The environment of the series was largely inspired by Yakushima in the southern Japan, where Dice and Mari Okada often visit. Its forests, along with its vegetations, were made as the reference for the settings of Onari's neighborhood.

=== Development ===
On March 4, 2019, Tonko House, Daisuke Tsutsumi's own animation studio, unveiled the project, dubbed as Oni, as a part of the studio's project slates among other projects such as Leo and Sleepy Pines. The project was revealed to be a CGI animated and stop-motion hybrid television series, produced (and animated) by Tonko House with its animation developed by CG studio Megalis and Japanese stop-motion animation house Dwarf Animation, with the latter responsible for a Netflix animated series, Rilakkuma and Kaoru. The animated series was revealed to be created and directed by Tsutsumi himself. The test footage of Oni was revealed on the first Tonko House Film Festival in spring 2019.

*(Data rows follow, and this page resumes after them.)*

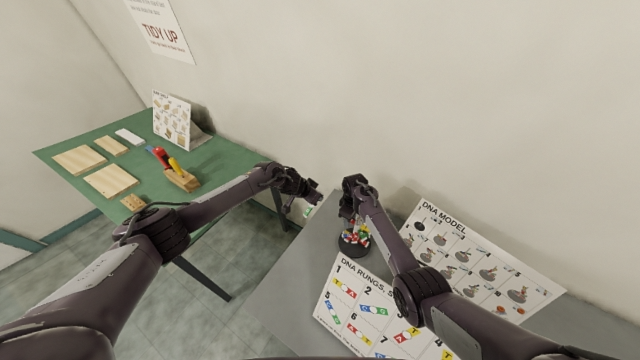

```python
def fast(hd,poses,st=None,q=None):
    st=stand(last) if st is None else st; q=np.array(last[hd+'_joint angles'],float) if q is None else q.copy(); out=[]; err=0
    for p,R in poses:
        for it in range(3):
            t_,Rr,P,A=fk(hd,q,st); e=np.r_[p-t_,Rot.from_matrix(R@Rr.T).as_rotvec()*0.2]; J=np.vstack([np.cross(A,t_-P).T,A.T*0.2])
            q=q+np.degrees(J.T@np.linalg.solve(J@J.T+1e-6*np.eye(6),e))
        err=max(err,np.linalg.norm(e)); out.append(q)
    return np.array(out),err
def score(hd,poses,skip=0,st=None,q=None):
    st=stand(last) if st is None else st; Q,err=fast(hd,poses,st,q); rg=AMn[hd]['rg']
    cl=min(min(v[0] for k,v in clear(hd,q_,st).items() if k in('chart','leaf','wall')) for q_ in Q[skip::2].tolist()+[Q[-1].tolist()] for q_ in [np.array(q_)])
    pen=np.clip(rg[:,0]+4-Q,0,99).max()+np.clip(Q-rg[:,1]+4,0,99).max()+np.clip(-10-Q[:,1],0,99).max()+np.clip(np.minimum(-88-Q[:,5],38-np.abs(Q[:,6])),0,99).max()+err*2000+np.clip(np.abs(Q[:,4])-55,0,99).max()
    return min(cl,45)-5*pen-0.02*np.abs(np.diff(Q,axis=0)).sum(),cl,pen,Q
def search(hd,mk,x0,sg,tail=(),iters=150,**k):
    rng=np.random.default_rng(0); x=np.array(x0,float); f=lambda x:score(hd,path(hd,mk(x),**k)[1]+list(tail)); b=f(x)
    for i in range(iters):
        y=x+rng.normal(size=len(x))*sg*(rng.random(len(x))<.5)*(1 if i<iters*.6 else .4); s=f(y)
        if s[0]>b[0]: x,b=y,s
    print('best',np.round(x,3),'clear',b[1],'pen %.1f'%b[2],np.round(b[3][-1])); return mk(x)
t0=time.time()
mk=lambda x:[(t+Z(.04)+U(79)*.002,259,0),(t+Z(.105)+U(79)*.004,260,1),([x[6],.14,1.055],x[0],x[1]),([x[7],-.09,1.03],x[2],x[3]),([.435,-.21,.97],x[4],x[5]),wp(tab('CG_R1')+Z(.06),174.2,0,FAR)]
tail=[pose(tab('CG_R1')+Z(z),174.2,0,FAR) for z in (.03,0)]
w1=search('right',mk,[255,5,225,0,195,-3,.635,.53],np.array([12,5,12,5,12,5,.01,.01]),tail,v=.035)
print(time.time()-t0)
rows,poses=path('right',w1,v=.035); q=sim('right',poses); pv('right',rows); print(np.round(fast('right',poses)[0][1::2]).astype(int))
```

On November 21, 2019, Netflix announced its collaboration with Tonko House, with Netflix joined the production board of Oni and picked up the series to release on the streaming platform. Along with the announcement, Daisuke Tsutsumi, Robert Kondo and Kane Lee of Tonko House were revealed as executive producers of the series with Sara K. Sampson serving as the sole producer.

On June 2, 2022, the television series was officially titled as Oni: Thunder God's Tale. It would be released as limited series consisting of four episodes with Mari Okada revealed as the main writer of the series ever since 2021. CG studios, Marza and Anima were revealed to have joined the animation development.

=== Casting ===
The casting of the limited series was revealed on June 2, 2022. Momona Tamada, Archie Yates, Craig Robinson, Tantoo Cardinal, Brittany Ishibashi, Omar Benson Miller, Anna Akana, Charlet Takahashi Chung, Miyuki Sawashiro, Yuki Matsuzaki, Seth Carr, Robert Kondo, and George Takei were revealed as part of the ensemble voice cast.

== Release ==
The series would set to launch globally on the streaming platform on October 21, 2022. A special screenings of the series on Animation Is Film Festival was set to premiere on October 22, 2022.

=== Marketing ===
The first teaser trailer of Oni: Thunder God's Tale was released on June 2, 2022, along with various visuals of the series. The series were also announced at Annecy Festival 2022 as part of Netflix's "work-in-progress" lineup. On September 25, 2022, the series were showcased as part of Netflix TUDUM Japan lineup with its release date announced on official channels.